Money Matters

What Goes Up – Part 1

Having recently attended a 25th anniversary seminar session organised by a highly esteemed mortgage packaging company, I am minded that the market has changed, enormously, over the time I have been working. In 1986, when I joined the financial services industry, the Bank or Building Society Manager, was King. Either you had to have been saving with an institution to amass your deposit, then go cap-in-hand to the Manager; or pay a visit to an intermediary, who had the ear of a few local managers and was trusted to introduce business to them. In any event, a  deposit of some 20-30% would be required before most lenders would consider candidates to be suitable borrowers.

This was pretty near the beginning of the housing boom, as we know it. Clearly, prices had been rising, but now there was an increased sense that home ownership was becoming more accessible and what was more significant, was that it was also looking to some like a license to print money. Property prices were spiralling upwards, and it was becoming easier to obtain finance to get one’s own piece of real estate. The traditional mortgage lenders were becoming more generous in their lending criteria, and new lenders were keen to get in on the act. Fuelled, in part, by increasing City bonuses, and the booming stock market, London prices boomed and the effect rippled out throughout the South East, and, in smaller degrees, across most of England. What is more, the ‘Right to Buy’ policy (introduced to a much wider degree in 1980) with its sometimes spectacular discounts, grew in popularity, even to the extent of some council tenants purchasing their homes, at a discount, and living elsewhere in order to rent them out. Buy-to- Let mortgages started to gain popularity, adding fuel to the flames of property inflation. It seemed like the only way was up! Inevitably the bubble had to burst, and in the early nineties after the UK had spectacularly fallen out of the ‘Exchange Rate Mechanism’ of the European Community, what used to be referred to as the Minimum Lending Rate (now the Bank of England ‘Base Rate’) shot up to 15%, the effects started to bite. Property values dropped by an average of 30% in a relatively short time. Monthly mortgage repayments became unaffordable for some, repossessions were almost commonplace, and daily, stories of homeowners handing their house keys back to their lenders, filled the press.

Cyclical as almost all markets are, this sorry situation began to improve as interest rates gradually came down.
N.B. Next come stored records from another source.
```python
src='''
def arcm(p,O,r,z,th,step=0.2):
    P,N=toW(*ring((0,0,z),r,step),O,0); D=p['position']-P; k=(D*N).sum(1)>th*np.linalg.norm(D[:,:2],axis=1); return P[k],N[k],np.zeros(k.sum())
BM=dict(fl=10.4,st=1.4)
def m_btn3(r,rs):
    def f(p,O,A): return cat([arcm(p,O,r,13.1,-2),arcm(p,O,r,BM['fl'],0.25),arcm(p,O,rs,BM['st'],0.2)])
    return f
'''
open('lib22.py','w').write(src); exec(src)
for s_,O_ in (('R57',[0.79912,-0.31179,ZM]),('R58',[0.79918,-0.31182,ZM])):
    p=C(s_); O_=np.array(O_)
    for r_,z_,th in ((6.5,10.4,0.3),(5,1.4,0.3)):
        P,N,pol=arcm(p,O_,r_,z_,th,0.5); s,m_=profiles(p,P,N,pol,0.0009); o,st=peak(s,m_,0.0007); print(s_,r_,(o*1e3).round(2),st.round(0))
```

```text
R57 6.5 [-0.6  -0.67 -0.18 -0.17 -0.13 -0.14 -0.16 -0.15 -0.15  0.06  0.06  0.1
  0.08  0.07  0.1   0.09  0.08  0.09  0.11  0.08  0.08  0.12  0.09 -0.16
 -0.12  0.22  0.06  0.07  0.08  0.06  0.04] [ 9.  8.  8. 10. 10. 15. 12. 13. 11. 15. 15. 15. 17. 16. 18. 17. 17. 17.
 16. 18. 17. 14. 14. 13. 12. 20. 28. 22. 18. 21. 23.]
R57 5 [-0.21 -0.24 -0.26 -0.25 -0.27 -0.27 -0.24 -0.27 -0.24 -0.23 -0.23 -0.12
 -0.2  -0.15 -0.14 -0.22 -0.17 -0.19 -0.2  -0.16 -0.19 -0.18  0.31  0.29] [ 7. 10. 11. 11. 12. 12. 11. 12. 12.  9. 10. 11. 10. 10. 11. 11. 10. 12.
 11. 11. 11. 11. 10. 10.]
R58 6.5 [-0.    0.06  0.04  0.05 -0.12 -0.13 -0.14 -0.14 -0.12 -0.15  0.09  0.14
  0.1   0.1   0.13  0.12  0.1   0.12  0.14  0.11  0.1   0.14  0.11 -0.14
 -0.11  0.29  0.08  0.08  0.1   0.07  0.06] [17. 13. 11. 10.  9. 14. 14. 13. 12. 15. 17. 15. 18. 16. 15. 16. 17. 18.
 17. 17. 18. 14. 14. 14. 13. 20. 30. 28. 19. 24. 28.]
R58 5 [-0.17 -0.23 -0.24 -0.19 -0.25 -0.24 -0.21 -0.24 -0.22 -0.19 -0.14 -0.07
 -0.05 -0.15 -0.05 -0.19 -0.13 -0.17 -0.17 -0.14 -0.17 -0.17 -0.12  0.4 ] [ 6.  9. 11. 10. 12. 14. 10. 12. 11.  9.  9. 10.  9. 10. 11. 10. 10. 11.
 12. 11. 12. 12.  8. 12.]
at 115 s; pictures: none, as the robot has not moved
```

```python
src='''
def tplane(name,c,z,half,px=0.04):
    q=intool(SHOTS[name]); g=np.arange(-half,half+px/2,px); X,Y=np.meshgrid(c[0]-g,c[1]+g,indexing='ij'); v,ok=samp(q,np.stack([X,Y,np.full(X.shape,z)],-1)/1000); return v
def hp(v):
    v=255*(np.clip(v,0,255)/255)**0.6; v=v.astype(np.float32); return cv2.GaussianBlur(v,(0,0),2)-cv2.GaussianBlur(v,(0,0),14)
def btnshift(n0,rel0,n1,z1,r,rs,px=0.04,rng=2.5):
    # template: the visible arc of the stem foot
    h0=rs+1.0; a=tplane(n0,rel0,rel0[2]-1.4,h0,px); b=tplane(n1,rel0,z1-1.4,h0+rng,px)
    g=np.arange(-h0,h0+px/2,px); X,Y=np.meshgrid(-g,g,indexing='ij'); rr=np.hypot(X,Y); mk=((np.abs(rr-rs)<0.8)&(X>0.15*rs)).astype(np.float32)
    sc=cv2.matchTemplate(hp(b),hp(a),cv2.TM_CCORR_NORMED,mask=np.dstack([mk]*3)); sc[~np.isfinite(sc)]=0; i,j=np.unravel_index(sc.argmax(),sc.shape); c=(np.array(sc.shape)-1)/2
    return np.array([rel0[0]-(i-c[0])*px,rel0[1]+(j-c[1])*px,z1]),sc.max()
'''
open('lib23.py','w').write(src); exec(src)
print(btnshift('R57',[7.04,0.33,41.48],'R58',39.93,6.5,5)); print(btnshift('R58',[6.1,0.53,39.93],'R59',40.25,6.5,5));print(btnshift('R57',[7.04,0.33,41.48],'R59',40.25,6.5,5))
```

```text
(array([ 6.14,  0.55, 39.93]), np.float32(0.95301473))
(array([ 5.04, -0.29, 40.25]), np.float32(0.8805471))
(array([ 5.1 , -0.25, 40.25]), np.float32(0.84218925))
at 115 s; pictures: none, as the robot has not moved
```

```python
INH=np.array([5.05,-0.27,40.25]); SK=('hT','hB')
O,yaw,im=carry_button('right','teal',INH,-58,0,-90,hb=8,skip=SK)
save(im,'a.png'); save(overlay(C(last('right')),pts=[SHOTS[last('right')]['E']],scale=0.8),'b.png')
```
Those who were able to afford the peak rates received some respite, and those who were able to afford to buy property in the ‘dip’ had some real bargains. Before too long, the lending market was even more relaxed, moving into the period when many thought it was too easy to borrow money. Lenders lent increasing multiples of an applicant’s salary, and higher percentages of the property’s value. 100% mortgages became readily available and enduring the stock market woes of 2000 to 2003 (and further fuelled by the consequent reductions in interest rates) the trend in house price growth thundered on. I clearly recall the 125% mortgage scheme, offered by the then relatively famous (and now infamous) Northern Rock Building Society!

Whilst I am not normally one to leave my reader in suspense, there is still too much of this story left to run. I’ll be back in a couple of months, with the second part.

Until then, enjoy your season “of mists and mellow fruitfulness”.